Lihat juga: Luis Manuel Maya dan Agusta Fatima Babo dan Cristovão
Kunjungan ke Dili
‘Suatu waktu Ibu dan saya medapatkan izin dari komandan distrik militer (Kodim) untuk pergi ke Dili mengunjungi adik-adik saya di basis militer Taibesi. Kami mendapat surat jalan untuk empat hari dan berangkat dengan menumpang di bagian belakang truk militer yang mengangkut kopi dari Ermera ke Dili. Kami pun menginap di rumah saudara. Setiba di basis militer kami ternyata tidak diizinkan masuk untuk melihat adik-adik saya. Seorang keturunan Timor Leste yang bekerja bagi para tentara memberitahu kami bahwa mereka sebenarnya ada di sana. Kami pun memutuskan untuk pulang dan mencoba kembali di hari berikutnya hanya untuk diberitahu bahwa batalion itu sudah pergi dengan membawa serta Agusta dan Madelina.
Kontak
‘Kami tidak melihat mereka pergi. Tentara-tentara tersebut berjanji akan menulisi kami surat. Janji yang tak pernah mereka penuhi. Kami tidak menerima berita apa pun dari adik-adik saya selama 25 tahun, hingga saat Referendum.
‘Akhirnya Madelina kembali ke Timor Barat bersama suaminya, Hermansia, yang adalah seorang tentara dari Sumatra. Saat itu banyak orang dari Ermera yang lari ke Timor Barat seusai Referendum. Hermansia dan Madelina mengirim surat dan foto: Satu foto dia dengan kakaknya dan satunya lagi mereka berdua dengan suami masing-masing.
‘Memang pada tahun 1977 kami sempat mendengar bahwa tentara yang mengambil mereka menyerahkan mereka kepada keluarga militer lain untuk dipelihara, tapi kedua adik saya itu tetap saling berhubungan. Keduanya kini telah menikah dan mempunyai anak. Ketika kami menelepon Agusta melalui nomor yang diberikan Madelina, ia menanyakan Ibu, tapi kami tidak sampai hati memberitahunya bahwa Ibu sudah meninggal bertahun-tahun yang lalu. Dua kali kami sempat mengontak Madelina, tapi kemudian nomornya yang di Kupang tidak dapat dihubungi lagi. Kami dengar Hermansia ditugaskan ke Medan, Sumatra. Sementara itu, kami pun kehilangan kontak dengan Agusta.

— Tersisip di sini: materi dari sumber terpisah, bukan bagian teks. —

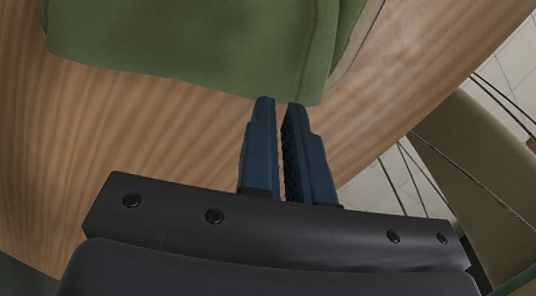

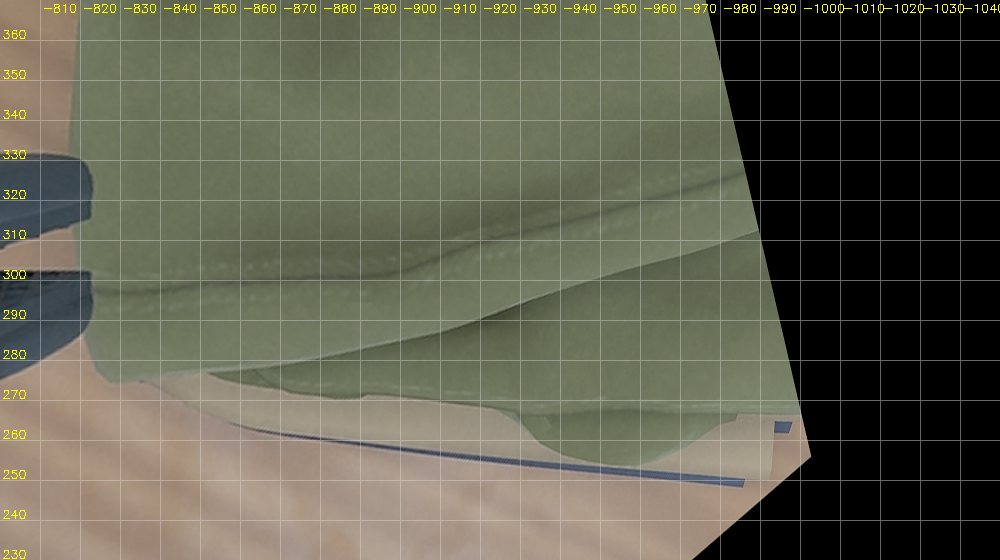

‘Hingga kini keluarga kami masih berharap bahwa mereka akan menghubungi kami lagi suatu hari nanti.’
____________________________________________________
1. UDT pada awalnya ingin supaya tetap ada hubungan dengan Portugal, tapi nantinya memilih integrasi dengan Indonesia. Lihat Bagian ke-3.7 Laporan CAVR Chega! Sejarah Konflik, Konflik bersenjata internal.